可変抵抗(ボリューム)の事を英語で何と呼びますか?


実はエレクトロニクスの分野にはたくさんの和製英語があり、ボリュームもその一つです。
ボリュームの仕事の一つに音量調節がありますが、これは英語でボリュームコントロールであり、
つまみのところにはそれを略したボリューム(Volume)が書かれていたことから、
可変抵抗器をボリュームと呼ぶようになりました。
本当の名前はvariable resistor(バリアブルレジスタ)です。

ただ、、実際にはpotentiometer(ポテンショメータ)と呼ばれる事が多く、、potと略されます。
こちらは「ボリューム」と同じように機能から来た名前で、中点に任意の電圧を設定できる事が名前の由来になっています。
ですから、potと呼ばれるのは3端子のボリュームだけ。
2端子のボリュームは電圧を分圧できませんから、rheostat(レオスタット)と呼ばれています。

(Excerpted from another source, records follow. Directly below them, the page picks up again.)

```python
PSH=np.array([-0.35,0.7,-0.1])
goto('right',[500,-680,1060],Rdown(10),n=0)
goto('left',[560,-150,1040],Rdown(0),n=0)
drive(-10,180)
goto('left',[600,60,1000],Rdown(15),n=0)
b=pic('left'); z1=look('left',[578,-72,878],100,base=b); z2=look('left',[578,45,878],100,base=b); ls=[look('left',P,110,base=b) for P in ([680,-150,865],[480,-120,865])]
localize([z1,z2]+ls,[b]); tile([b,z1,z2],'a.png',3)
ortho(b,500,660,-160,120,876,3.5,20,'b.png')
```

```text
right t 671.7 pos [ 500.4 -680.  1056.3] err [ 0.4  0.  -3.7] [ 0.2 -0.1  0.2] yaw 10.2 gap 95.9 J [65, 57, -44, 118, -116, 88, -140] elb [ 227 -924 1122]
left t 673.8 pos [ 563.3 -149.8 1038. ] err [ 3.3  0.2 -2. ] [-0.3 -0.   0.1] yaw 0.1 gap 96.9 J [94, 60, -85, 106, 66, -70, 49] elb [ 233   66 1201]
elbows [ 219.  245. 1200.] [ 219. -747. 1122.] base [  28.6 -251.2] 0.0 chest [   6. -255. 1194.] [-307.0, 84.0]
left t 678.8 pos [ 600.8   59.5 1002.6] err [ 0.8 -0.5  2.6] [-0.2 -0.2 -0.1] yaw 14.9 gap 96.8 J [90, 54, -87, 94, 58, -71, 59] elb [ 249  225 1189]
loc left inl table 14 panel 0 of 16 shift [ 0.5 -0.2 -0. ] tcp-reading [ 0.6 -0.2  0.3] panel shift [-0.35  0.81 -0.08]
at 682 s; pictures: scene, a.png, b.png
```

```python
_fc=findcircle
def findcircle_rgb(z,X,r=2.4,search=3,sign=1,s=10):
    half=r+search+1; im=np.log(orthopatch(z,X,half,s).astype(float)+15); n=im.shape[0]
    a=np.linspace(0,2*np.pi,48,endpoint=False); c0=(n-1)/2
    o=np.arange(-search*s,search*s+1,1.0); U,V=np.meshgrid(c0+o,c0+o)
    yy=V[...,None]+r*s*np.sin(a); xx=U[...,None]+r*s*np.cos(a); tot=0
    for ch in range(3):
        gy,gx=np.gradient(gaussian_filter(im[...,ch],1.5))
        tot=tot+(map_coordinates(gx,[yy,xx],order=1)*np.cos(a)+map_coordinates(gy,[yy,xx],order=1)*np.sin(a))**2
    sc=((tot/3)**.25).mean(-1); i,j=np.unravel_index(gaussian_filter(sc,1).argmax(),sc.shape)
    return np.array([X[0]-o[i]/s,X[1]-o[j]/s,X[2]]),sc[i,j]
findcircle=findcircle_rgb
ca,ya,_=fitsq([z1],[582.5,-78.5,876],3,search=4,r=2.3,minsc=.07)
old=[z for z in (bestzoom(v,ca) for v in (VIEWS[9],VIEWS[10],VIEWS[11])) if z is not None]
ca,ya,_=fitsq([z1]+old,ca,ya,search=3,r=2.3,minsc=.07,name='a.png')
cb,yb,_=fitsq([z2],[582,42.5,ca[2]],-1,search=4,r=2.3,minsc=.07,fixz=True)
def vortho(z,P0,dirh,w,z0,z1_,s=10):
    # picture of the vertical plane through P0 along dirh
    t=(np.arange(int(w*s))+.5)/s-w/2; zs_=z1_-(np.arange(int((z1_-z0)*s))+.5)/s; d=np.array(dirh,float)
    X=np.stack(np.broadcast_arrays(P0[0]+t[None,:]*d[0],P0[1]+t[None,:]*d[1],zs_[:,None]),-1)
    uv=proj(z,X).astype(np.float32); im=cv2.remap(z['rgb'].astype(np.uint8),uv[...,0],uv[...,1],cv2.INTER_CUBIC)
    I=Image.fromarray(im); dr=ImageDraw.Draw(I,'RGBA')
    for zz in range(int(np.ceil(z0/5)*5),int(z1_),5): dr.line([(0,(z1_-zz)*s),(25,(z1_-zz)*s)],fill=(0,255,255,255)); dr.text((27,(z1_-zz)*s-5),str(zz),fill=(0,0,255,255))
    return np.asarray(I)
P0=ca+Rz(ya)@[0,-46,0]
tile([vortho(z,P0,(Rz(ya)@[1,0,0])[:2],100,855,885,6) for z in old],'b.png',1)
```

ちょっとややこしいのですが、日本語でポテンショメータという場合は、
多回転型の精密なボリュームだけを指すのが普通です。
気取って「ポテンショメータください」と部品店で言うと、高い部品しか出てきません。

ボリュームは本来の名前、variable resistor(バリアブルレジスタ)と呼ばれる場合もありますが、が、
端子間電圧で抵抗値が変化するバリスタ(varistor)という半導体部品も
同じ言葉を語源としているので、略すわけにもいきません。これが一番ややこしい!。
これを見るとわかるようにpot variable resistorと言うと
3端子のボリュームを指します。ちなみに、、trimmer trim もしくはtrimmingで半固定です。
ボリュームはVRという略号を使いますが、これもバリアブルレジスタを語源とした
略称です。

バリコンは英語で通じるでしょうか?


さて、コンデンサの世界も考えてみましょう。

バリアブルコンデンサ=バリコンを考察する前に
コンデンサ・・・実は今となってはこれ自体が和製英語です。
condenserという単語まであるのですが、これの本当の意味は「圧縮するもの」「凝縮装置」
コンデンス・ミルク(濃縮牛乳)の方が正しい用法というわけです。
一応、辞書には蓄電器という訳が載っていますけど、今はまずこの意味では使われません。
理由は簡単、本来の意味である「圧縮機」としての使われ方の方が多いからです。

capacitor(キャパシタ)が普通に使われています。
でも、古い辞書を見たら、capasitor=condenser2(コンデンサの2番目の意味)とだけ
書かれていましたから、昔はあまり一般的ではなかったのかも。
我が家の古文書?でも、condenserという表現を見つけました。
「コンデンサを英語でコンデンサというのは間違い」ではなく、
「コンデンサは英語でも昔はコンデンサと呼ばれていた」という事のようです。

ちなみに、可変コンデンサは、variable capacitorですが、
variable condenserでもなぜか充分通じます
。googleで八百万件対五百万件、あまり変わりません
バリコン(vari con)はだめです。残念ながら。

可変コイルは?


最後にコイル、これは一番わかりやすい話になります。

コイルは最初からの和製英語です。つまり、可変コイルは全部日本語。
英語でコイルはinductor(インダクタ)もしくは reactor(リアクタ)と呼ばれます
そしてcoil(コイル)というのは配線の一形態で、とぐろ巻き、ぐるぐる巻くという形を指します。
たとえば、air-core coilは空芯コイル、Spiderweb coilsはスパイダコイル となります。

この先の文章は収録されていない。